1. Before assisting the suicides of disabled, terminally ill, and the non sick despairing, Kevorkian went to most prisons where executions are conducted asking to experiment on condemned prisoners. […because these prisoners have no intrinsic value, or are less than human?]
2. He never limited his killing practice to people with terminal illnesses. About 70% were disabled. Five of Kevorkian’s patients were not sick upon autopsy. [Note that an autopsy cannot diagnose depression or other mental illness.]
3. Kevorkian took the kidneys from one assisted suicide victim–a man with quadriplegia–and held a press conference offering them “first come, first served.” [What does this say about the motives for assisting in suicide in cases where organs are later harvested?]
4. Janet Good (played by Susan Sarandon), conspired with Kevorkian in his reign of lawlessness, even planning to help kill a patient and then, with Kevorkian, rush the cadaver into a hospital, so organs could be procured. (They never carried out the plan). She committed assisted suicide and her autopsy showed that her pancreatic cancer was not near the terminal stage.
5. Kevorkian did not care much about alleviating the suffering of patients, (he once said he couldn’t remember their names) but rather called it “a first step, an early distasteful professional obligation” toward obtaining a license to engage in human experimentation, writing further:
What I find most satisfying is the prospect of making possible the performance of invaluable experiments or other beneficial acts under conditions that this first unpleasant step can help establish–in a word, obitiatry–as defined earlier.” [Kevorkian liked to coin terms. Obitiatry is the word he invented to describe experimenting on people as part of the practice of human euthanasia.) [Kevorkian treated his victims like LAB RATS. Where‘s PETA when you need ‘em?]
6. Kevorkian wanted to experiment on the brains and nervous systems of people he was euthanizing, writing in his 1991 book Prescription Medicide:
If we are ever to penetrate the mystery of death–even superficially–it will have to be through obitiatry…But knowledge about the essence of human death will of necessity require insight into the nature of the unique awareness of consciousness that characterizes cognitive human life.
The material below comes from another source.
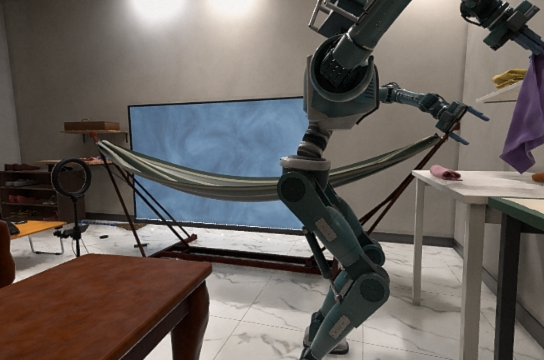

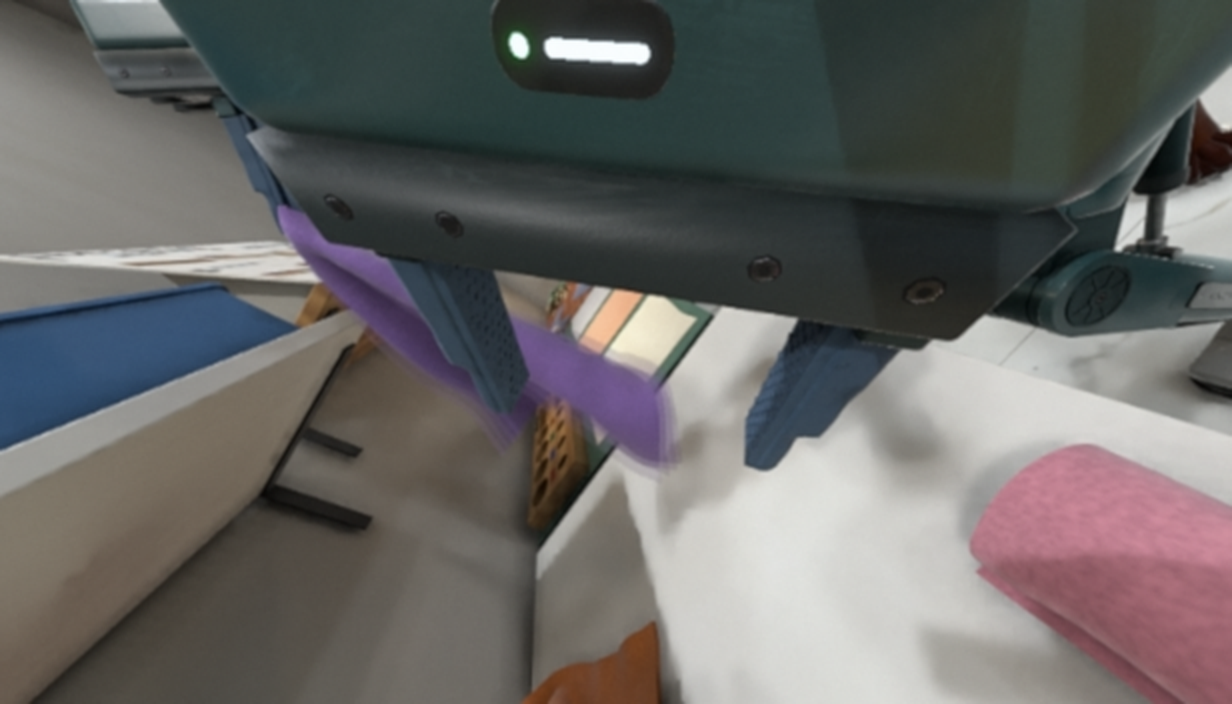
That is possible only through obitiatric research on living human bodies, and most likely by concentrating on the central nervous system [He clearly wasn‘t interested in the victims‘ human dignity, or in the dignity of their passing.]
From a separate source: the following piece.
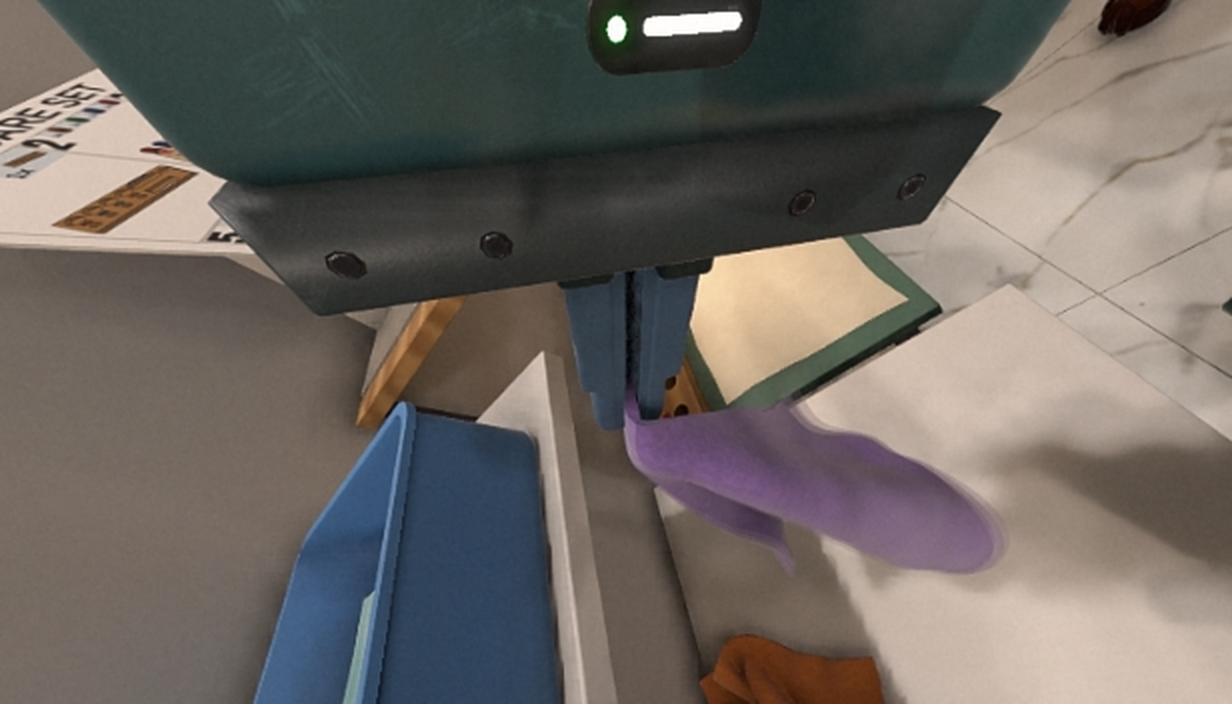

Jack Kevorkian is a dangerous nut who should be shunned, not celebrated. But you won’t see any of this in the movie, because HBO, the producers, and Pacino don’t know Jack. And the worst part is that they–and the popular media generally–don’t want to know Jack. They have a story they want to tell and facts would just get in the way.
[And they want to push the idea that people have a right to die when they so please. But our lives are given us by our Creator, who knows best when our lives should end.]